A cariolinfa (ou suco nuclear) é uma gelatina fluida que se assemelha ao hialoplasma, com o qual tem comunicação direta através dos poros da carioteca. Comparada com o hialoplasma, mostra maior concentração de proteínas, de RNA e de nucleotídeos.

 

Nucléolos

São corpúsculos esféricos, densos, intensamente corados nas preparações usuais de microscopia. Não possuem membrana e seu número é variável, geralmente um ou dois por núcleo, e estão ausentes nas células procarióticas. São constituídos de proteínas e DNA, responsável pela produção de RNA ribossômico, que constiuti os ribossomos no citoplasma.

Durante a divisão celular, os nucléolos desaparecem e seus constituintes participam da formação dos ribossomos, distribuídos entre as células-filhas da divisão. Reaparecem no final da divisão, produzidos pela região terminal de certos cromossomos, a zona organizadora do nucléolo.

 

Cromatina

O DNA é o material genético das células e contém as informações que controlam a estrutura e as atividades das células e do organismo inteiro. Também é o responsável pela transmissão dessas informações de um indivíduo para os descendentes.

O material genético das células procarióticas é representado pelo cromossomo circular que contém apenas DNA. Nas células eucarióticas, o material genético é formado pela cromatina, constituída por DNA e proteínas chamadas histonas.

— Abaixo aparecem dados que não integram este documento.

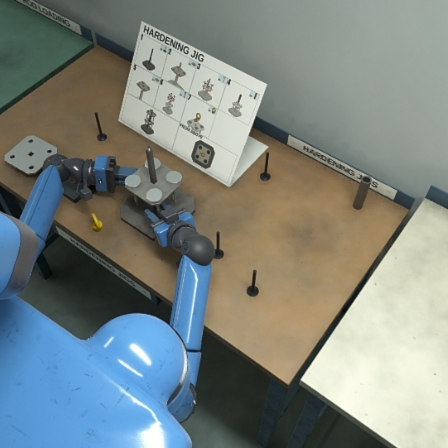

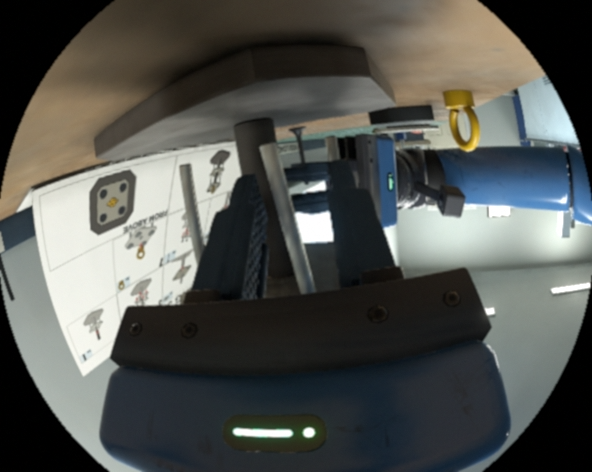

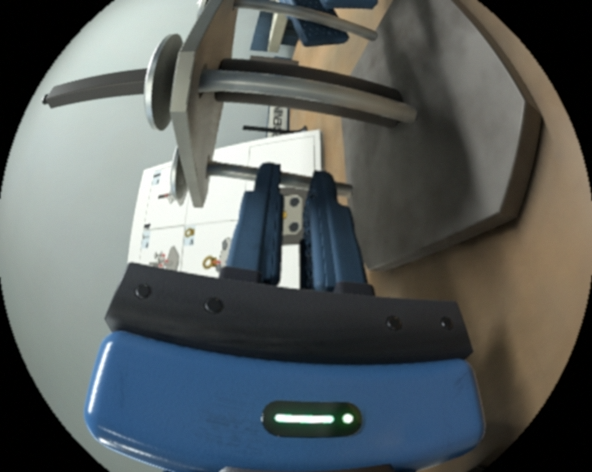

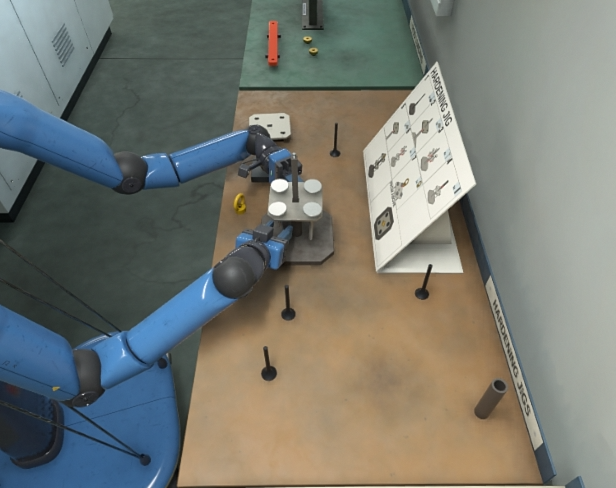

Na intérfase, a cromatina mostra-se como um emaranhado de filamentos longos e finos, cuja maior parte encontra-se aderida à face interna da carioteca. As porções descondensadas são chamadas de eucromatina, enquanto as partes já enoveladas durante a intérfase formam a heterocromatina.

 

 

3. Atividades Fisiológicas dos Núcleos Interfásicos

No final do século XIX, Balbiani executou com amebas um processo conhecido por merotomia. Ao microscópio, seccionava mecanicamente esses organismos unicelulares em dois fragmentos, um nucleado e outro anucleado. O fragmento anucleado tornava-se esférico, parava de locomover-se e de alimentar-se, morrendo cerca de 20 dias depois. O fragmento nucleado vivia normalmente. Caso dentro das primeiras horas após a merotomia o fragmento anucleado recebesse o núcleo transplantado de uma outra ameba, voltava a locomover-se e alimentar-se normalmente e podia se reproduzir.

 

Essas observações sugeriam o papel do núcleo como controlador da atividade celular.

Núcleos interfásicos isolados degradam glicose, sintetizam ATP e proteínas. No nível do DNA nuclear, depositário de caracteres hereditários e controlador de atividade celular, estão as informações genéticas da célula.

O núcleo tem atividade auto-sintética. Cada uma de suas moléculas de DNA pode originar uma cópia idêntica de si mesma, em um processo chamado replicação. As informações do DNA são passadas para o citoplasma por moléculas de RNA mensageiro, cuja produção é a transcrição, que emprega as moléculas de DNA como "molde".